Die neue Version von “Mein Kampf“ erweist sich als Mogelpackung, denn der Originaltext wurde geschwärzt

Hamburg. Hitlers 1925/27 erstmals veröffentlichtes Buch "Mein Kampf" erweist sich einmal mehr als unlesbar. Im aktuellen Fall jedoch nicht aufgrund des schwer verdaulichen Stils, in dem der spätere Diktator seine monströsen Gedanken verfasst hat, sondern weil der Text in einer Edition, die seit gestern an Deutschlands Kiosken unter dem gleich doppelt zutreffenden Titel "Das unlesbare Buch" zu haben ist, mit einer Art Nebel überzogen worden ist.

So sorgt die nationalsozialistische Programmschrift, die während des Dritten Reichs jedes Ehepaar vom Standesbeamten überreicht bekam, mal wieder für Aufregung. Schuld daran ist kein deutscher Neonazi, sondern ein britischer Verleger, vor allem aber das kaum mehr nachvollziehbare Vorgehen eines Münchner Ministeriums. "Geschichte erlesen", heißt das Motto, unter dem der britische Verleger Peter McGee seit 2009 den Nachdruck von Zeitungen aus der NS-Zeit auf den Markt bringt.

Seine Edition "Zeitungszeugen", die neben den Faksimiles stets einordnende Kommentare namhafter Zeitgeschichtler mitliefert, sorgte eigentlich nur einmal für Furore - bei ihrem Start 2009. Damals hatte das Bayerische Finanzministerium, das über die urheberrechtlichen Nutzungsrechte an NS-Zeitungen verfügt, die Edition beschlagnahmen lassen, war aber im Rechtsstreit unterlegen.

Inzwischen gehörten die "Zeitungszeugen" zum üblichen Angebot in Kiosken und im Bahnhofsbuchhandel. Das änderte sich, nachdem Peter McGee jüngst ankündigte, Auszüge aus dem Hitler-Buch zu veröffentlichen - in bewährter Weise von Historikern wie dem Dortmunder Zeitgeschichtler Horst Pöttker erklärt und kommentiert. Nachdem das Bayerische Finanzministerium, das merkwürdigerweise auch als Rechtsnachfolger des braunen Eher-Verlags über die Urheberrechte verfügt, einen Antrag auf einstweiligen Rechtsschutz stellte, lief McGee Gefahr, dass die aktuelle Ausgabe seiner "Zeitungszeugen" beschlagnahmt werden würde. Daher entschloss sich der Verlag, "die Originalauszüge von 'Mein Kampf' vollständig unlesbar zu machen, bis alle moralischen, politischen und rechtlichen Argumente dazu ausgetauscht und diskutiert wurden".

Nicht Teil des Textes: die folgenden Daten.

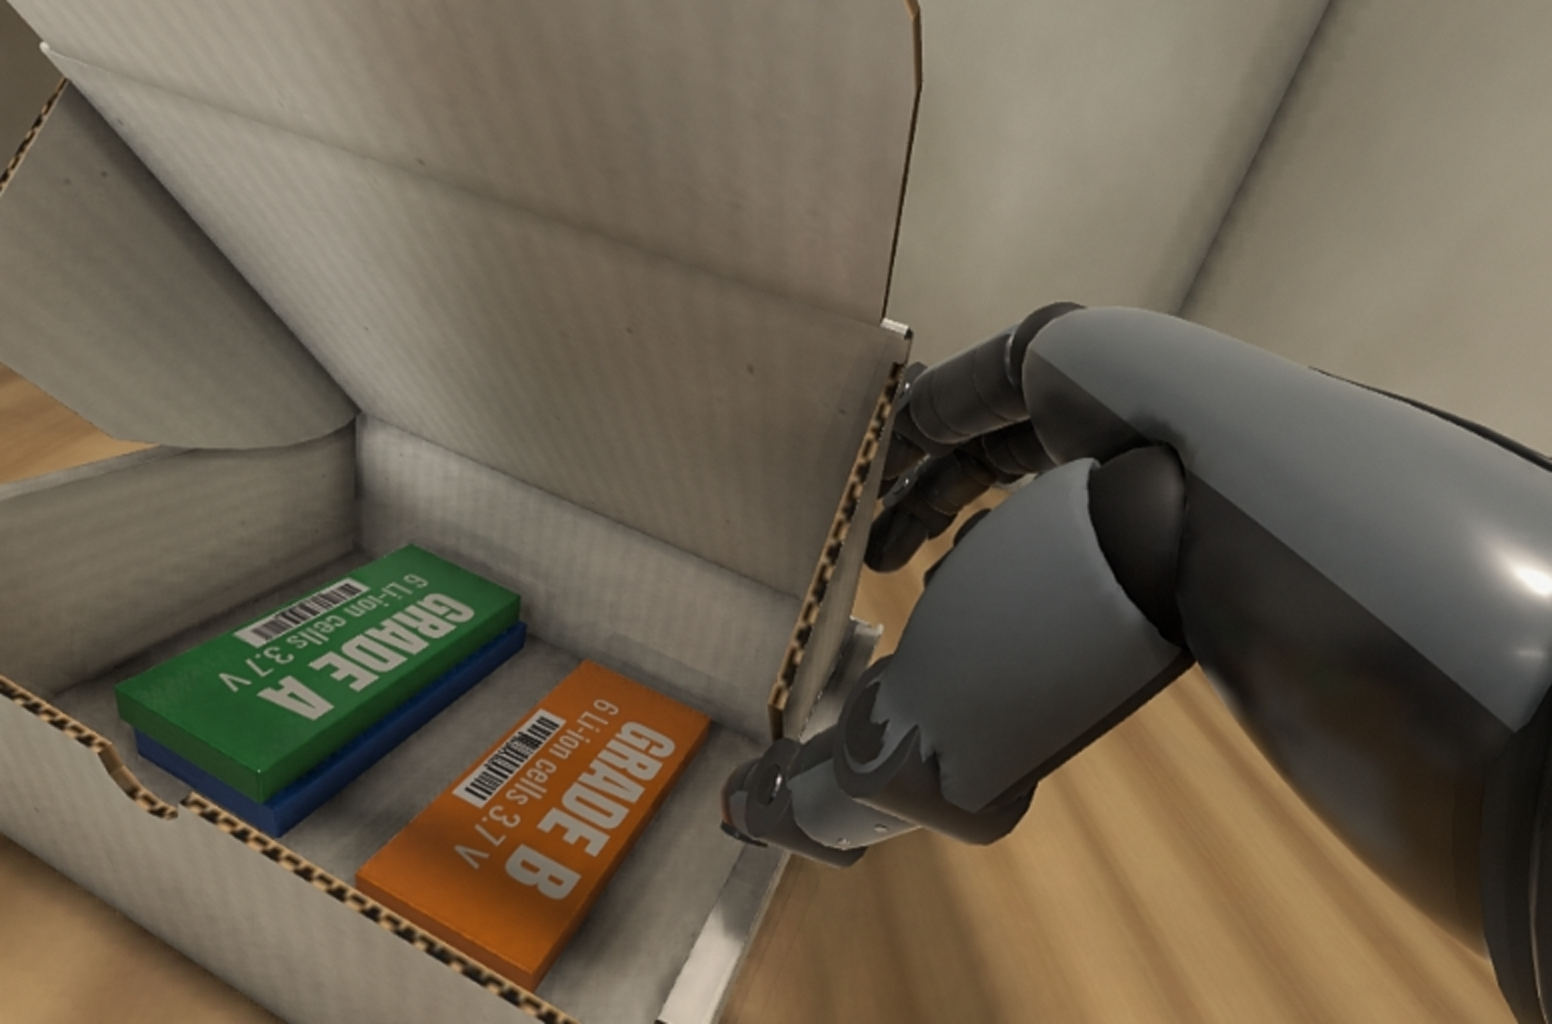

Was seit gestern verkauft wird, erweist sich daher als klassische Mogelpackung. In dem Zellophanpäckchen mit der Anmutung eines Bastelbogens finden sich zwar wie gehabt NS-Zeitungen ("Frankfurter Zeitung" und "Der Angriff" vom 6. und 24. März 1933) sowie exegetische Texte unter anderen von dem emeritierten Wiener Ordinarius für Zeitgeschichte, Gerhard Botz.

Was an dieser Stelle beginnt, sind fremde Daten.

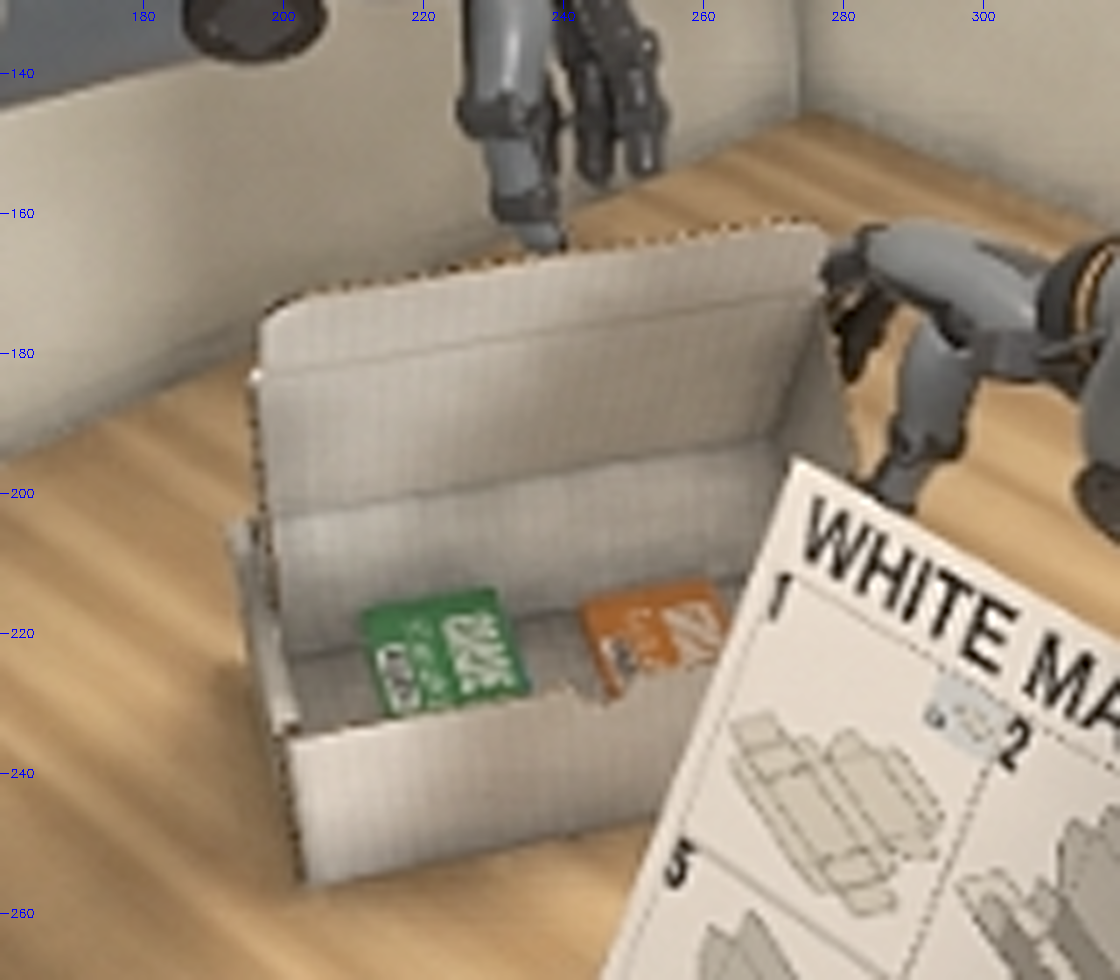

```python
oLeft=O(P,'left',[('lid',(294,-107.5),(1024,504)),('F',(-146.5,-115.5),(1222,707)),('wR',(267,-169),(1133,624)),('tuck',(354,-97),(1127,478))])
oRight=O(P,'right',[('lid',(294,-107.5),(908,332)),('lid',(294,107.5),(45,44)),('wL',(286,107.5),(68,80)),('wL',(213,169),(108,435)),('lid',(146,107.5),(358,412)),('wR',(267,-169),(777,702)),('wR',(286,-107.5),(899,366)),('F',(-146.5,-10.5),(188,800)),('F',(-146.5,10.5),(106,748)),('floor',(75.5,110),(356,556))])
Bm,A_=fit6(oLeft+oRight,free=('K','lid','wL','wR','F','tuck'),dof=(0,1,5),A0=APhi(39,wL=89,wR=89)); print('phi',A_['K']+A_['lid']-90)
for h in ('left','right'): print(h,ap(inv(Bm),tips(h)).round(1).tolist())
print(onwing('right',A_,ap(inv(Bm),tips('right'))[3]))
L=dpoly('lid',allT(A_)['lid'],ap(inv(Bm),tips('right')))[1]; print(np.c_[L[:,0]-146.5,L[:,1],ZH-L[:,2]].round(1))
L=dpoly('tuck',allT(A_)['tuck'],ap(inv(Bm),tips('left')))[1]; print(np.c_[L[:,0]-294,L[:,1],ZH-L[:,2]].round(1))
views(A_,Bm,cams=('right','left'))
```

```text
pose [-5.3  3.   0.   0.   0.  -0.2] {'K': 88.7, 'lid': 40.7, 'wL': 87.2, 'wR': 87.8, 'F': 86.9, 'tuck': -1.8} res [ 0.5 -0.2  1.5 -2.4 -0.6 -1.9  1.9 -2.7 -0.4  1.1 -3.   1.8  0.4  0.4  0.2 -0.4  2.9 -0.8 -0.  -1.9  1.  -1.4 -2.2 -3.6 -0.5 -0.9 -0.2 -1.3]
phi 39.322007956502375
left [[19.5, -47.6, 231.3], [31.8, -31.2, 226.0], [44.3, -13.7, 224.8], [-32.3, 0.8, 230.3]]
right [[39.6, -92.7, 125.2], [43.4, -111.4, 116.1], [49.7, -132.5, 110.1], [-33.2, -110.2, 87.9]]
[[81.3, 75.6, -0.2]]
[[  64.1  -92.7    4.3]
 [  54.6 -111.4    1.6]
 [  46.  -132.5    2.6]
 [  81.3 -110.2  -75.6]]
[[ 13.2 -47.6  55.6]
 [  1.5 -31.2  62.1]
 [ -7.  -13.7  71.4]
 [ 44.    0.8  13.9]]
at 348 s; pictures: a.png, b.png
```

Doch keine Zeile von Hitler. Dafür aber ein 18 Seiten dünnes Broschürchen mit dem Konterfei des "Führers" auf dem Titel samt Schriftzug "Das unlesbare Buch". An der oberen Kante steht noch: ",Mein Kampf': Originalauszüge und Expertenkommentare", während ganz unten mit roter Schrift nachträglich aufgedruckt wurde: "Achtung! Originaltext entfernt". Was bleibt, sind Kommentare ohne Bezug, denn die originalen Passagen, die sich jeweils daneben befinden, wurden unleserlich gemacht. Die Kommentare allein machen wenig Sinn. Der Verleger hätte sich sparen können, die Broschüre überhaupt beizulegen.

Wie es weitergeht, werden die Gerichte entscheiden. Aber unabhängig davon, ob McGee oder das Bayerische Finanzministerium am Ende siegen werden, ist zweierlei schon jetzt klar: Erstens wird "Mein Kampf" in seiner vollständigen, fast 800 Seiten umfassenden Ausgabe ab 2015 sowohl im Internet als auch im deutschen Buchhandel zu haben sein. Dann läuft das Copyright des Hitler-Buches ab, jeder kann es drucken und verbreiten. Und zweitens wird sich dann erweisen, dass Hitlers ebenso hasserfülltes wie verquastes Machwerk heute keine Gefahr mehr ist, sondern vor allem eines: unlesbar.